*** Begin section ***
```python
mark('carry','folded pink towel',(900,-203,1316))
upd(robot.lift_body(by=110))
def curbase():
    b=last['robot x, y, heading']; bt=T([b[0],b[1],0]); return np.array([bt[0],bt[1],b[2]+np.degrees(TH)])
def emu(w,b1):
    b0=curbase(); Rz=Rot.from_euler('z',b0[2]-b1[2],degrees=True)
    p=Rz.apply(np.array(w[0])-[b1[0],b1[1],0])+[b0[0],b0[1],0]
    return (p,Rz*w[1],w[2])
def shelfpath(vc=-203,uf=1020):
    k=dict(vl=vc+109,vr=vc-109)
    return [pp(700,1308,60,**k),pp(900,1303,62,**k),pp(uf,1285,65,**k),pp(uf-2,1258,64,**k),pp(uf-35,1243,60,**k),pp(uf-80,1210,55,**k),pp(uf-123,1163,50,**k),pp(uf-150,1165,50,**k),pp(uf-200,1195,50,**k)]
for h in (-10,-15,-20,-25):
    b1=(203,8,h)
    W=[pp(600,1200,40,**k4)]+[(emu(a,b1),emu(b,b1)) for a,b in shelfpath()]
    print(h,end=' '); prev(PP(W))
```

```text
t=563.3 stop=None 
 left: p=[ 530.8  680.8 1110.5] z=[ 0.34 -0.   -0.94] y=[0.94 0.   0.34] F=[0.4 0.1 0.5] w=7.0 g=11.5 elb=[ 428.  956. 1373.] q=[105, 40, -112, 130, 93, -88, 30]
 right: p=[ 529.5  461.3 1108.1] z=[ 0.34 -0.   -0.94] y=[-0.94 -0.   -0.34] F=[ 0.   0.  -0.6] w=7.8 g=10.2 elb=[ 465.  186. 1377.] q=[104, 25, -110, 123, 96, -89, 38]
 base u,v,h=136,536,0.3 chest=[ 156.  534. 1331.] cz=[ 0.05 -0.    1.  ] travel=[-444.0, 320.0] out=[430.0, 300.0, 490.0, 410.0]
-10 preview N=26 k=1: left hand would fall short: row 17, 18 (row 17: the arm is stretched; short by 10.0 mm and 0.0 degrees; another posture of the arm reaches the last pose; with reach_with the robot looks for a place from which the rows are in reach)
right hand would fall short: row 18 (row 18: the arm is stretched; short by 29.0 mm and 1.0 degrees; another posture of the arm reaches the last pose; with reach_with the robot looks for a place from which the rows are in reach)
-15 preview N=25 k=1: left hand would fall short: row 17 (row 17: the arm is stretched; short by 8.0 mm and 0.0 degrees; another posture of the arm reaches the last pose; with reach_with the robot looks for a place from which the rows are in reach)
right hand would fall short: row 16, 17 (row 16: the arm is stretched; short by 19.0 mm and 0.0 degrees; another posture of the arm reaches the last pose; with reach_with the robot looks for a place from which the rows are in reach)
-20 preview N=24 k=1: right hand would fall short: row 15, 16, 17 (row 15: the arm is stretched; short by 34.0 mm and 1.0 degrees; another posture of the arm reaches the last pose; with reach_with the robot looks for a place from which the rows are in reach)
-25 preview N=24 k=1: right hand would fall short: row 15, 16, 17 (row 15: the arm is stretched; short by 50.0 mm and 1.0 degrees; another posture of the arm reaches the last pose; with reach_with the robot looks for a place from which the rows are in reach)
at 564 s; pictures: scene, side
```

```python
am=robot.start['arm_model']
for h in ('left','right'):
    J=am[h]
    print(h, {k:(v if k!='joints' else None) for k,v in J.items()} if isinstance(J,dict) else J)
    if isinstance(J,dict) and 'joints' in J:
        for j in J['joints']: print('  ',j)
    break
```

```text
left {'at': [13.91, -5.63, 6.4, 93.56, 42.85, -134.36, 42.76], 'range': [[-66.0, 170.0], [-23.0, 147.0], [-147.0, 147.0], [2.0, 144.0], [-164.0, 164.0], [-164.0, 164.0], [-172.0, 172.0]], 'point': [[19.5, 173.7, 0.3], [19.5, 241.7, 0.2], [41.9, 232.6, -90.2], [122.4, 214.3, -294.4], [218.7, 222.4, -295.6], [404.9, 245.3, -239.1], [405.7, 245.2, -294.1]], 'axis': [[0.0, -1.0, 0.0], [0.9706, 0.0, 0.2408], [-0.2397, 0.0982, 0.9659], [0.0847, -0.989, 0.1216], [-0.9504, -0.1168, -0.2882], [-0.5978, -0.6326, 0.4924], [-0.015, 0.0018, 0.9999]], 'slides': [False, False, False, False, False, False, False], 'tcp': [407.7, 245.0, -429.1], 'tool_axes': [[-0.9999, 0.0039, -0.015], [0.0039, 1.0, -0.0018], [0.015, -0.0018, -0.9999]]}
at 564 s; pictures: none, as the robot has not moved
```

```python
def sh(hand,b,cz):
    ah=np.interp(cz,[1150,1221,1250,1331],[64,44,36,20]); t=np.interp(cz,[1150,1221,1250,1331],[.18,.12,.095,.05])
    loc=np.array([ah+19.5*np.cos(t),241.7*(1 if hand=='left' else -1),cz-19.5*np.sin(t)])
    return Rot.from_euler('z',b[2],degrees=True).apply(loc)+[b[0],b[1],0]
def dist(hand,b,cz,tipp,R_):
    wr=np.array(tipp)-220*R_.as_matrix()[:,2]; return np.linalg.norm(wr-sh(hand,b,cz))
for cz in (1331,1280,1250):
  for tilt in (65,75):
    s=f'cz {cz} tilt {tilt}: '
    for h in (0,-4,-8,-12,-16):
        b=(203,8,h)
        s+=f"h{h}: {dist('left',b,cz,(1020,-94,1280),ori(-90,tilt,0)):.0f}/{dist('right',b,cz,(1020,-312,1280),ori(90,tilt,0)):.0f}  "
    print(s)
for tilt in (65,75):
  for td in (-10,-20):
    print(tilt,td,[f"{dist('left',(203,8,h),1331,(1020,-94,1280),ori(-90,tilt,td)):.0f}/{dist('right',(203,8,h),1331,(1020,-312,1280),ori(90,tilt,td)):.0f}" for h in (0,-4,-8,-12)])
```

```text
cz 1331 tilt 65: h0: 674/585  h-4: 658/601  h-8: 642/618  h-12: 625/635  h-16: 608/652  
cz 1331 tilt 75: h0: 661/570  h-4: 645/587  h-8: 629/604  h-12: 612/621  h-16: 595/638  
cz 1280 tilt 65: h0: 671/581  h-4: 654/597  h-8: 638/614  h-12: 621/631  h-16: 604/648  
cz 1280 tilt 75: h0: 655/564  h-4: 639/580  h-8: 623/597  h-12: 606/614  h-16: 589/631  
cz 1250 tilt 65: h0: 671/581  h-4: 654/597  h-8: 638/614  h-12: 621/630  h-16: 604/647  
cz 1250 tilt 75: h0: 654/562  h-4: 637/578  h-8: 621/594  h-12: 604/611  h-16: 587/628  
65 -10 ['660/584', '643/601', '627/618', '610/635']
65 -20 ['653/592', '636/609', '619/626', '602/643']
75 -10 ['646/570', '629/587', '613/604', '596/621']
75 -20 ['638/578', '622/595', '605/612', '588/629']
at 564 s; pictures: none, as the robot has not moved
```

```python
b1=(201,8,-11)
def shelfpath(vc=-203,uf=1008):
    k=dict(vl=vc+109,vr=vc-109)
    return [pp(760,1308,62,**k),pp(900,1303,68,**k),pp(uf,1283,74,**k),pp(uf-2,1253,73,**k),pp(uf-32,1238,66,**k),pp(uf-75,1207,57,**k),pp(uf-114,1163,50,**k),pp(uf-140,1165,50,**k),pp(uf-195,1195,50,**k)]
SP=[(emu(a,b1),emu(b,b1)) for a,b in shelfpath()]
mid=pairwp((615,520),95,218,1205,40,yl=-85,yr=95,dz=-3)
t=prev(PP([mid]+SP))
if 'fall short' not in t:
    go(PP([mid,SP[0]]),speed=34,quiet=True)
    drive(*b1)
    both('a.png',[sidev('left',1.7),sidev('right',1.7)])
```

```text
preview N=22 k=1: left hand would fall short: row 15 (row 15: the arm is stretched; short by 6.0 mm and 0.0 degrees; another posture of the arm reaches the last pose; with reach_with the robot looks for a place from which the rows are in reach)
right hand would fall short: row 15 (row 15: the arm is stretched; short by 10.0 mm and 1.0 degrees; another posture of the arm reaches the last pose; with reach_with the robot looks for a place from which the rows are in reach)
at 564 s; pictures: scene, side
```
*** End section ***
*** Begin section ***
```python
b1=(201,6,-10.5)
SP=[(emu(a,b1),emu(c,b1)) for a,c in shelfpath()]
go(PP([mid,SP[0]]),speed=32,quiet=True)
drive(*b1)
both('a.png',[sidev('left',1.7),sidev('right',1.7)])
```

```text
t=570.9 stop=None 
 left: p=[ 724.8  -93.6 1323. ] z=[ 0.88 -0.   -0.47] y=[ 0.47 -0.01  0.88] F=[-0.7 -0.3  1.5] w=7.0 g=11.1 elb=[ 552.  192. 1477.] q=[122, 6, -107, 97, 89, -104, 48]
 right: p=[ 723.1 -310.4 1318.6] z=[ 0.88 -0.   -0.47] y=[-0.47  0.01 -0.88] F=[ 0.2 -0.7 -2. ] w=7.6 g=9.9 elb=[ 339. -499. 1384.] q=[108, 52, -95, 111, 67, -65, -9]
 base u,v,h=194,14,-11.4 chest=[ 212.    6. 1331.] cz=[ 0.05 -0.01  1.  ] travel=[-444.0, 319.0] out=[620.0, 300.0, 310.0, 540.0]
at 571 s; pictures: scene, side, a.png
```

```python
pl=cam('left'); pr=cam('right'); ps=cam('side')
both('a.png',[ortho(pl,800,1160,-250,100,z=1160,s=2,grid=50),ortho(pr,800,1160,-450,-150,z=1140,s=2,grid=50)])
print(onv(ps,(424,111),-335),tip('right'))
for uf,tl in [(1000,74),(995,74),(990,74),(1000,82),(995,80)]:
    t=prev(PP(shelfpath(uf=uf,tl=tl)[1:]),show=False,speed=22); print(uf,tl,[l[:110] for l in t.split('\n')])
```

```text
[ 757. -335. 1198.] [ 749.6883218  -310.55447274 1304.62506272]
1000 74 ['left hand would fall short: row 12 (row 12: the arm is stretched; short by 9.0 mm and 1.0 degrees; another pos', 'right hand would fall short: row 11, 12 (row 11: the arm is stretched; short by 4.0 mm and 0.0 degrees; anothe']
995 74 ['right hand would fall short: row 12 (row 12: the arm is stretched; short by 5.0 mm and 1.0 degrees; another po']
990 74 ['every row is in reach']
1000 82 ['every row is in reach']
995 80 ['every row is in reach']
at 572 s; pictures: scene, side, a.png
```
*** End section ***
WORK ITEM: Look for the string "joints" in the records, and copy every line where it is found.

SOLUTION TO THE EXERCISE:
    print(h, {k:(v if k!='joints' else None) for k,v in J.items()} if isinstance(J,dict) else J)
    if isinstance(J,dict) and 'joints' in J:
        for j in J['joints']: print('  ',j)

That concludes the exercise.